High inflation reduces foreign exchange reserves, as more reserves are necessary to stabilise the foreign exchange market and cool down inflation, according to a research paper by officials of the Bangladesh Bank.
The Bangladesh Bank Training Academy on Sunday published the biannual journal (January — June, 2022) ‘Thoughts on Banking and Finance’, featuring six research-based articles.
A research paper titled ‘Does Remittance Inflow Affect Foreign Exchange Reserve? A Case Study of Bangladesh’ found that trade and inflation have a significant but negative long-term impact on reserves.
The study found that 1 per cent decrease in inflation would raise the reserve by 0.11 per cent.
Bangladesh’s overall inflation rate reached 9.74 per cent in April, remaining over 9 per cent since March 2023.
The net foreign exchange reserves in Bangladesh, as per International Monetary Fund guidelines, fell to $13.15 billion, with the gross reserves dropping to $18.26 billion on May 14, marking a 10-year low, according to Bangladesh Bank data. The reserve was $48 billion in 2021.
To maintain low inflation, stabilising the foreign exchange rate requires more reserves, which are impacted by high inflation, the BBTA study said.
Conversely, stable inflation positively affects reserves, as it enables domestic products to compete better in foreign markets.
According to Bangladesh Bank Order 1972, the first and foremost function of the central bank is to formulate and implement monetary policy to manage the money supply, dollar rate and interest rates to influence the economy’s overall level of spending and inflation.
The accumulation of foreign exchange reserves is reflected in the balance of payments.
A BoP surplus indicates reserve build-up, while a deficit shows reserve depletion or government borrowing from abroad.
A country with significant reserves can intervene in the foreign exchange market by buying or selling its currency, influencing supply and demand dynamics.
Higher reserves help stabilise or strengthen the domestic currency against others.
Against the backdrop of a severe dollar crisis, the central bank has been selling dollars to commercial banks, with more than $32 billion sold over the past 34 months.
This included $11.6 billion allocated to banks in July-April of the financial year 2023-24, $13.5 billion in FY23 and $7.62 billion in FY22.
However, currency depreciation makes imports more expensive, contributing to domestic inflation, while appreciation makes imports cheaper, reducing inflationary pressures.

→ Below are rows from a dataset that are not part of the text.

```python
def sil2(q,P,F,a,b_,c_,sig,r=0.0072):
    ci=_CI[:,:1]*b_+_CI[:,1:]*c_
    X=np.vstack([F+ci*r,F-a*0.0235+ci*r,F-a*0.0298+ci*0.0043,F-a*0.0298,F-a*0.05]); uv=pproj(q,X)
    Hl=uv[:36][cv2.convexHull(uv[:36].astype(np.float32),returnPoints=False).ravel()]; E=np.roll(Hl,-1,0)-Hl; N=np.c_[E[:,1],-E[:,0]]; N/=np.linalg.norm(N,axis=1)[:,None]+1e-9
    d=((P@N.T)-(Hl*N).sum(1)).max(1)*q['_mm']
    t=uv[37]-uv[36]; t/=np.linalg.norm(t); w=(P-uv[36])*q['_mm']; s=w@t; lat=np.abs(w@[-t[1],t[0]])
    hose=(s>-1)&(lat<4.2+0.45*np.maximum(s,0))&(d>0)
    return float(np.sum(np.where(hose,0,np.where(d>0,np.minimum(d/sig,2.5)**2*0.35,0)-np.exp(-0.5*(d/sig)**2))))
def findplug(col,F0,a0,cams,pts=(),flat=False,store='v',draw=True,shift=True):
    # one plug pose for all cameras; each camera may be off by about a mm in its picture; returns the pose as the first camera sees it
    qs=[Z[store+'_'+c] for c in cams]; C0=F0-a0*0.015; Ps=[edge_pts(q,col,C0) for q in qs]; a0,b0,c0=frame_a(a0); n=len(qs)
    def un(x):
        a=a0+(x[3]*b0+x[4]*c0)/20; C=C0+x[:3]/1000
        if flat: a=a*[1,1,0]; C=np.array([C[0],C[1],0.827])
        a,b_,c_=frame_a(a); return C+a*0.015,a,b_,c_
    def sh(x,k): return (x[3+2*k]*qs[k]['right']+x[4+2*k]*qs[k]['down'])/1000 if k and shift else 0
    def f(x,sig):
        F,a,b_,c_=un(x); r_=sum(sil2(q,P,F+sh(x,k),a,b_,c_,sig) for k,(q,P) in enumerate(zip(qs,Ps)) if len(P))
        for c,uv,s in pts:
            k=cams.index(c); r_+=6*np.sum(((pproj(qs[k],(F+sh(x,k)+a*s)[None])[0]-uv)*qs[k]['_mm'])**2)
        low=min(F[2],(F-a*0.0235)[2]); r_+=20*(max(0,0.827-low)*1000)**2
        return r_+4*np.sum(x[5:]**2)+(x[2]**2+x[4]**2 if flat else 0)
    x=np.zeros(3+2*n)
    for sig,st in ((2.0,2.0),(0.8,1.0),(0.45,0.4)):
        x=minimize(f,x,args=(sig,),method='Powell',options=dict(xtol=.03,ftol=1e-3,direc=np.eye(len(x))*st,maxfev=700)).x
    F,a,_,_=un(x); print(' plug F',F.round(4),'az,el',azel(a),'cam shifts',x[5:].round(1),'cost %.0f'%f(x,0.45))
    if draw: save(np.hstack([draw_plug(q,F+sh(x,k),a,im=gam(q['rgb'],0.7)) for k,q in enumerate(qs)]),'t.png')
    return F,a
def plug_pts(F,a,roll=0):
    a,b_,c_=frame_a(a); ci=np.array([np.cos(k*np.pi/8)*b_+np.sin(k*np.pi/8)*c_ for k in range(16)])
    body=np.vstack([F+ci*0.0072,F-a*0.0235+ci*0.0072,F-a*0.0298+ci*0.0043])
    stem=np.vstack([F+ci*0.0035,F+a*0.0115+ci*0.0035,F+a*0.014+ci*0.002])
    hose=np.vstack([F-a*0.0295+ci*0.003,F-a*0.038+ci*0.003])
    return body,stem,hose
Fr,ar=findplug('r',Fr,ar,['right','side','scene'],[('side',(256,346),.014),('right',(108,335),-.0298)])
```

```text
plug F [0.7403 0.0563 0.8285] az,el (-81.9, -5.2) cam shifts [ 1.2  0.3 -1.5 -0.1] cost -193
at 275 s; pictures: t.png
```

Import dependence and other factors also influence inflation.
The interbank dollar rate soared to Tk 117.5 each after the central bank raised the greenback rate by Tk 7 each on May 9.
The exchange rate per dollar in the country was Tk 84.81 in June 2021, Tk 93.45 on June 2022 and Tk 106 in June 2023.
Foreign exchange reserves can be increased by remittances, which help in exchange rate stability.
The cost of imported items can affect inflation, thereby influencing the exchange rate.
The study suggested that both the government and the central bank should collaborate to control exchange rate fluctuations.
By implementing appropriate measures, such as intervening in the foreign exchange market, when necessary, they can help in maintaining a stable exchange rate.
This stability, in turn, assists in meeting targeted inflation rates and safeguard the foreign exchange reserves of the country, the study said.